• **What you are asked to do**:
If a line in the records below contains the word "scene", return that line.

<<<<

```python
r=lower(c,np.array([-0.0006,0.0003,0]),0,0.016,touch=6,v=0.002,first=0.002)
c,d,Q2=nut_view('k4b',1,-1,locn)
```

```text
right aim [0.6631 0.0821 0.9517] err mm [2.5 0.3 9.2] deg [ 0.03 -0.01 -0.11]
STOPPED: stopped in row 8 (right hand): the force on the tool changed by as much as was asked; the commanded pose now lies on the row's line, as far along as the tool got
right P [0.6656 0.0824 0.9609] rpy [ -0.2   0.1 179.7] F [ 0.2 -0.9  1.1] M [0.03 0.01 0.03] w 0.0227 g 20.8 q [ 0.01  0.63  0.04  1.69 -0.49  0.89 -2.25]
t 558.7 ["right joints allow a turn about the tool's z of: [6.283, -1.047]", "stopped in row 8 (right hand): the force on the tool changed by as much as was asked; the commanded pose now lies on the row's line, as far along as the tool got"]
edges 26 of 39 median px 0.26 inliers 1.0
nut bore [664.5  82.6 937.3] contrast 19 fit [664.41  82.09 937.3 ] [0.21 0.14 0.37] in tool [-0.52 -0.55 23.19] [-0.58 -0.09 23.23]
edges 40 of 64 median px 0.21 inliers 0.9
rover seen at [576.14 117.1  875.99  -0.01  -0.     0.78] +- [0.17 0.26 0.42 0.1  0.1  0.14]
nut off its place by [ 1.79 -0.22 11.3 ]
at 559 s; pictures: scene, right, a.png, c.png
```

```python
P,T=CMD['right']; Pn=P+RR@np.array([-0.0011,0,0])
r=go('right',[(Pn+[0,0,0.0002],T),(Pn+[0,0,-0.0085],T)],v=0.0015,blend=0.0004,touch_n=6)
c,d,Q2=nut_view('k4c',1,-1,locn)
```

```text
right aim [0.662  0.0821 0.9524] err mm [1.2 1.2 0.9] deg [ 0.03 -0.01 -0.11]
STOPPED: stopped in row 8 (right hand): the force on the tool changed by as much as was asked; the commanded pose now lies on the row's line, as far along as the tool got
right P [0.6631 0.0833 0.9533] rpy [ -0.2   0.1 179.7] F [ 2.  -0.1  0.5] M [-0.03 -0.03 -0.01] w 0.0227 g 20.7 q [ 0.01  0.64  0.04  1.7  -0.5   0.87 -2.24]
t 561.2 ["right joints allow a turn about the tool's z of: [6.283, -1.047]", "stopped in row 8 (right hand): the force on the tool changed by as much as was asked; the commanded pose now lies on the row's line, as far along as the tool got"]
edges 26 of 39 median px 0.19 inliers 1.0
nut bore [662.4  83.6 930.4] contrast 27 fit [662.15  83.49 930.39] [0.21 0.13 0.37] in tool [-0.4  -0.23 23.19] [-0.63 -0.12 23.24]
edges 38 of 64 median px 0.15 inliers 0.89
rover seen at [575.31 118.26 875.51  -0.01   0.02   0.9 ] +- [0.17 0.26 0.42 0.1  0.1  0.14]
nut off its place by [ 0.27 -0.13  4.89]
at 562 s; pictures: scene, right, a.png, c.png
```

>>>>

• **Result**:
at 559 s; pictures: scene, right, a.png, c.png
at 562 s; pictures: scene, right, a.png, c.png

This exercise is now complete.